Вернувшись в Самару, она отучилась в ординатуре. И чтобы переоформить диплом с санитарного врача на акушера-гинеколога, ей надо было съездить на неделю в Москву. В это время ее отец заболел сепсисом. Антибиотиков тогда еще не было, лечили сульфаниламидами, да и тех не хватало. Мать могла бы их достать. Отец просил ее не уезжать и помочь ему, но она не захотела и уехала. Через три дня отец умер. Наверное, она чувствовала вину за то, что бросила его в таком состоянии. Но как я позже поняла, это была месть за унижение и стыд, который она пережила, живя на кладбище.
Ее сестра, моя тетя Люба, рассказала мне одну историю.
Когда матери было около сорока лет, они с тетей Любой поехали получить благословение от старца, живущего в скиту где-то в Горьковской области. Они обе зашли в низенькую избушку, в которой жил старец, и тот, как только их увидел, отшатнулся и, указывая на мать, закричал: «Убийца! Убийца!» Мать испугалась и выскочила из скита. Больше ни к каким старцам она не ездила. Как я поняла позже, эти слова «убийца» относились не только к истории с ее отцом. Убивать и испытывать удовольствие от убийства было ядром ее натуры. Приехав от старца, мать сняла со стены портрет ее отца, который висел в нашем доме. Он «колол» ей глаза, поэтому лучше «с глаз долой». Принять правду о себе матери было невыносимо, каяться она не умела, хоть и была внешне очень религиозной. Избавившись от портрета, она избавилась и от чувства вины. Мать постаралась внедрить его в меня, и это ей удалось.
Оглядываясь на ее жизнь, я с удивлением вспоминаю, что в ее доме никогда не было ни цветов, ни домашних питомцев. У нее не было ни одной подруги, никогда не было никаких дней рождений и посиделок. Она за всю жизнь не прочитала ни одной книги, за исключением Евангелие. И даже я не помню ни одного случая, чтобы мать плакала. Как будто бы ее мало что трогало и волновало по жизни. Она была полностью удовлетворена своей одинокой жизнью. Моя сестра сбежала от нее замуж в Москву и общалась с ней только по телефону. Отец ушел от нее к другой женщине. Он называл ее барыней за то, что она всегда ходила, задрав нос, и не просила, а приказывала домашним, что делать по дому. Она прожила до девяноста лет, тридцать из которых жила одна. Выйдя на пенсию в шестьдесят три года, она еще почти тридцать лет проработала в церкви, продавая просвирки.
Религиозность в ней обострилась где-то к сорока годам. Мать стала часто ездить в церковь, а после шестидесяти так каждый день. Церковь для нее была как наркотик. Она ездила туда к шести утра через весь город почти тридцать лет. Я ее как-то спросила: «Зачем?» Она ответила, растягивая слова: «Де-е-ень-ги!» Ей платили три копейки там. Навряд ли это был главный мотив. Однажды я пришла к ней в церковь по какому-то делу. Она сидела в каморке под лестницей, торговала просвирками. Каморка была застеклена, и окошечко для передачи денег находилось очень низко, так что человеку приходилось наклоняться, перегнувшись пополам, чтобы просунуть деньги в окошечко и что-нибудь спросить. Со стороны это выглядело так, как будто люди кланяются моей матери и дают ей деньги. Вот это и был главный мотив – получить поклонение.
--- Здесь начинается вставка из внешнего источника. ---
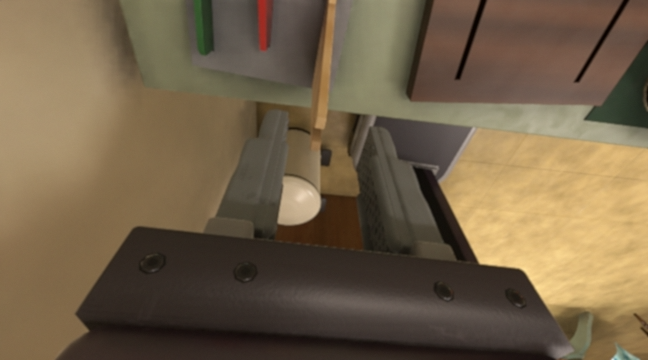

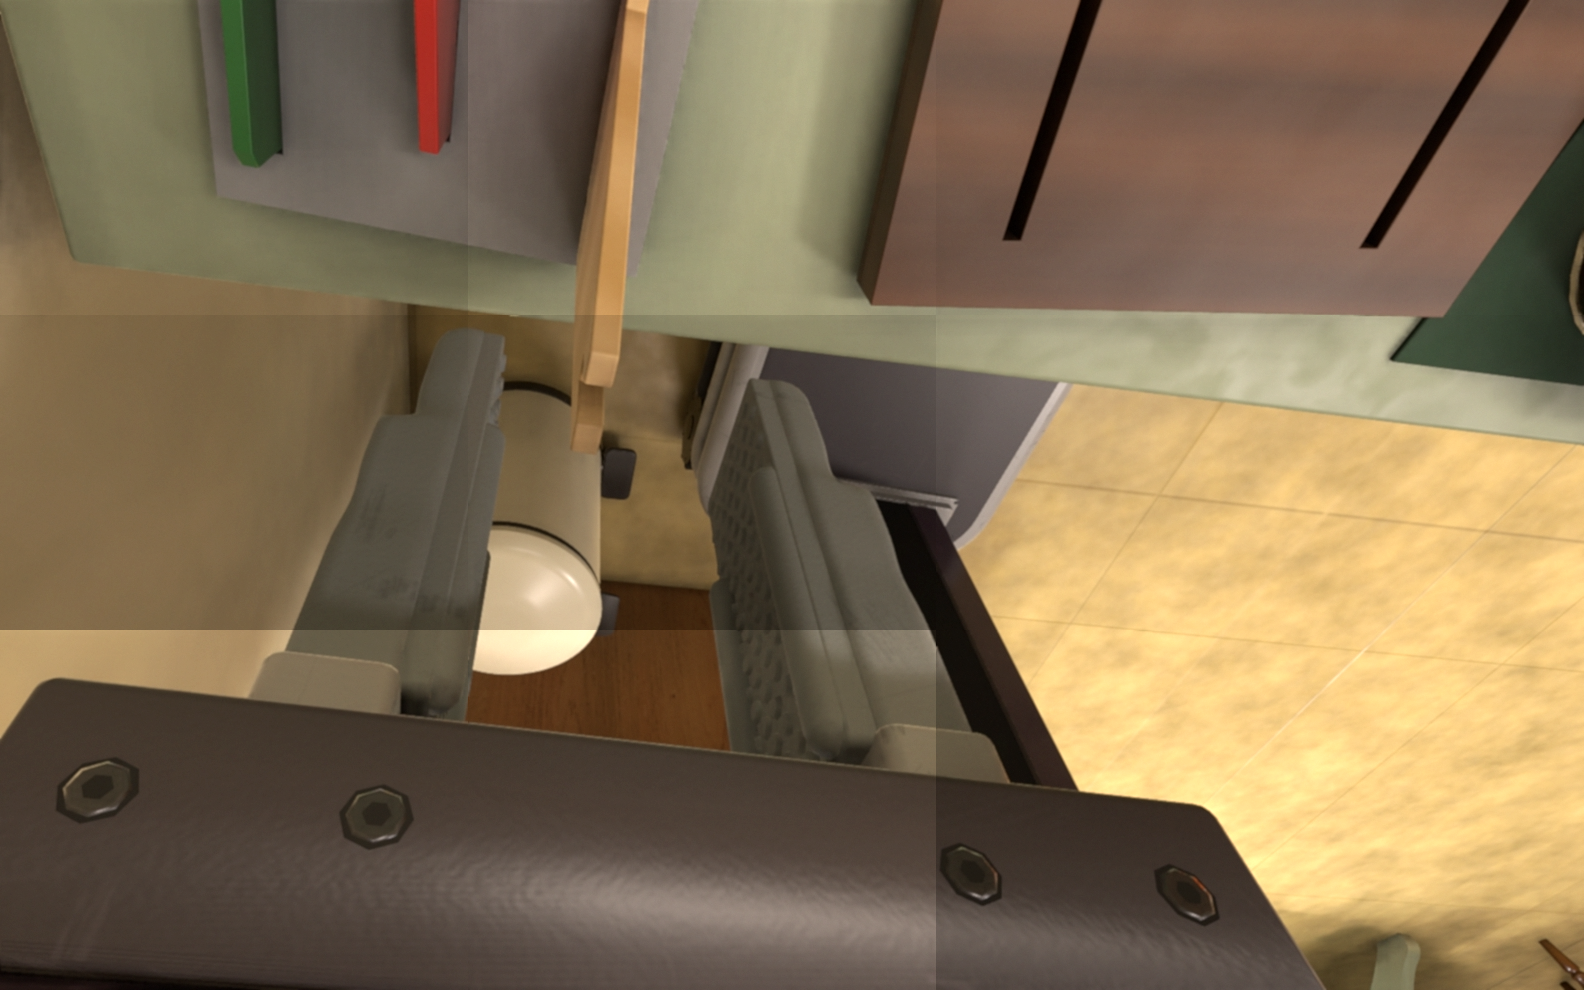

Под этой лестницей она и просидела почти тридцать лет. Здесь она получала власть над безутешными людьми, пришедшими сюда, как правило, в горе и несчастье. Тут она расправляла плечи и указывала им, что им делать, могла и нагрубить. Убитые горем люди все ей прощали. Она потому и прожила девяносто лет, что умела находить беспомощных людей и управлять ими. Я была для нее таким беспомощным существом, которым она управляла пятьдесят лет. Как ей это удалось? Ответ на этот вопрос я нашла намного позже.